It’s fun to a point, but now I’m at the point of frustration trying to find the particular sound I’m looking for. I have heard individual tracks like I’m searching for in, say, film scores, but not even a majority of an album or CD.
I find ones and twos here and there from Coltrane, Hank Mobley, Bill Charlap, Tommy Flanagan, Oscar Peterson, and some others. But what I find more often than not is that they will start off a beautiful, slow, melodic song and somewhere about halfway through it they are compelled to try and play as fast as they can. That’s fine if that’s what you like and are looking for. It is not for me in this case.
I would think over the long history of Jazz that the kind of music I hear on rare ocassions must exist as a whole record. Maybe not, I dunno.
Belden-Carter, Ben Goldberg, Ben Heit Quartet, Bobo Stenson Trio, Charlie Haden-Pat Metheny, Dick Hyman, Gigi Gryce, Joey de Francesco-John McLaughlin, Moscow Jazz Ensemble, Passos and Carter, Paul Beaudry, Peterson-Brown-Jackson, Ray Brown Trio, Ron Carter-3’s Company, Tommy Smith.
I have just a few tracks by each combo, and there’s no assurance you would prefer those over others, so one of the things I do for evaluating the music quickly, freely, with 90-second samples, is on iTunes.
I have plenty of Playlists and compilation CDs (although no mix tapes or even cassette players to play them on left).
I was idly hoping that an older Jazz album or CD had the same kind of theme that artists used to do; like a Dean Martin or Frank Sinatra album “for lovers” kind of thing. Only a Jazz lounge sort of vibe.
I generally use Pandora to try out artists to get a feel for them and their sound. Sometimes Amazon Music. But you’re limited to their catalog.
I’m kinda over the days of buying an album or CD blind from a source like Discogs (which I’ve used a lot in the last year) just hoping to strike gold. That’s why I tried this forum.

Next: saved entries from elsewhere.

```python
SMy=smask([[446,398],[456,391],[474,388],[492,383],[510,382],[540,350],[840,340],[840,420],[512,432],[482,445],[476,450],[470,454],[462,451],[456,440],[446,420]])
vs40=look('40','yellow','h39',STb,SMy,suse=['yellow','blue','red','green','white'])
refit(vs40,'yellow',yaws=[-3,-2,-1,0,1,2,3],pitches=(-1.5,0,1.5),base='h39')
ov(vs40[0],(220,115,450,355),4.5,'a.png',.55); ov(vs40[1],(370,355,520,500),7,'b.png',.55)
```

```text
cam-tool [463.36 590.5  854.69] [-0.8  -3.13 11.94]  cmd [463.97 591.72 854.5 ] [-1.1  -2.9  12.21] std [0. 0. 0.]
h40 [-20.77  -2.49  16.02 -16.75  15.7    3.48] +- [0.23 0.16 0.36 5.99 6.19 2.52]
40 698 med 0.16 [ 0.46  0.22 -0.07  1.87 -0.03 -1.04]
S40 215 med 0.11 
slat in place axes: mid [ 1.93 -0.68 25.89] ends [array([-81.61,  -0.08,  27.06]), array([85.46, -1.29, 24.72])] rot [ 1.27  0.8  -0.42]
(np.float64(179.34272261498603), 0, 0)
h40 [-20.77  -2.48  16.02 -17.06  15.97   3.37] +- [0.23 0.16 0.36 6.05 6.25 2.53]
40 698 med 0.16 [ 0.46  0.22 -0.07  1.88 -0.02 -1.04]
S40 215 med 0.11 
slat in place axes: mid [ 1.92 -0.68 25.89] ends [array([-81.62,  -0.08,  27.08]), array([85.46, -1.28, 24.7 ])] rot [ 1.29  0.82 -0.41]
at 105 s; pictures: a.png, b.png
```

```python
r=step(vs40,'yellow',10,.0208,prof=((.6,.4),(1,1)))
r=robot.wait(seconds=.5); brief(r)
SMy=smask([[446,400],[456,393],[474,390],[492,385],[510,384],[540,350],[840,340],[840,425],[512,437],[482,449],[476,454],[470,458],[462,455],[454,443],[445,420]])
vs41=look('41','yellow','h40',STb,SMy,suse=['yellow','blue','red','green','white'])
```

Not sure why you eschew the Bossa Nova\Brazil\Carribean fork of the jazz utensil. Often less frenzy there. I do understand what you don’t like - Anthony Braxton’s Creative Orchestra Music 1976, that takes a perfectly good Sousa homage, and suddenly reveals that the marching band just refueled with acid and speed before closing back on this earth again. (BTW, I really like that track, but such is taste).
I think that part of the problem might be that most artists doing an album in the old days felt a need to change it up somewhere on each side. And even in the movies, the relaxed lounge only stayed relaxed until a heavy walked in. Unless it happened this way:
I just heard a song by Bill Charlap that’s right in the center for the sound I’m searching for. It was Some Other Time, on his Somewhere album. Apparently all the songs on it are by Leonard Bernstein. It had a great, relaxing, mood.
Hi Carl, this is Carl:) Recently enjoying slow Jazz the most… I wanted to pass on the 1994 album called Jazz Romance. It has various artists some are soooo good. For example - Grover Washington Jr.'s Will You Still Love Me Tomorrow.
I look forward to reading this thread and trying some of the tunes out. Thanks for starting it.